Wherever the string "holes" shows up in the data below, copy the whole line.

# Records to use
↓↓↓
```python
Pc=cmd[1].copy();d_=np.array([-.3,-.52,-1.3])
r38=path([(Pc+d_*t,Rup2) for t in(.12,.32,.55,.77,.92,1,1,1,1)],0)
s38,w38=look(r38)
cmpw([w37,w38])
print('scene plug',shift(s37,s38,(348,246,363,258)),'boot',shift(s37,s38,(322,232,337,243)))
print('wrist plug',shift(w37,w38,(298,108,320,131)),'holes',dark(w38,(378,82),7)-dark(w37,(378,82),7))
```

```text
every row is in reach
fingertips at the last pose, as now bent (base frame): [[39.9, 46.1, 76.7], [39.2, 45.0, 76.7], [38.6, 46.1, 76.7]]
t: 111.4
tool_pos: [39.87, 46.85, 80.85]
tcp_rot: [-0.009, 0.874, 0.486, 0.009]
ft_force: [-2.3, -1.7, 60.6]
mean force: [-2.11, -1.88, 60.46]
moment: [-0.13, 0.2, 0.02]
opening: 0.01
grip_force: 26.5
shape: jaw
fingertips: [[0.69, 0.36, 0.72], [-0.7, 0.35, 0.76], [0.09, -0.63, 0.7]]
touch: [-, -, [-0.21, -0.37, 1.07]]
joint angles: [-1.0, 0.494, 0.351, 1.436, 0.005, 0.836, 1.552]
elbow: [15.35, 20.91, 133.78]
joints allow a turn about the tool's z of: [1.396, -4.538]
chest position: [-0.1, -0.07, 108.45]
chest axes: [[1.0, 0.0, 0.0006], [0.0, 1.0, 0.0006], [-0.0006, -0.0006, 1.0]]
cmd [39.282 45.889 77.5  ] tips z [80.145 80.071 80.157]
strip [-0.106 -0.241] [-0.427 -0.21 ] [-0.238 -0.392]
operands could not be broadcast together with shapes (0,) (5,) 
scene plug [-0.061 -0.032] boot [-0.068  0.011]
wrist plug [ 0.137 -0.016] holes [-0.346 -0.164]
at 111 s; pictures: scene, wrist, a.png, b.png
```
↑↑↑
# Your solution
print('wrist plug',shift(w37,w38,(298,108,320,131)),'holes',dark(w38,(378,82),7)-dark(w37,(378,82),7))
wrist plug [ 0.137 -0.016] holes [-0.346 -0.164]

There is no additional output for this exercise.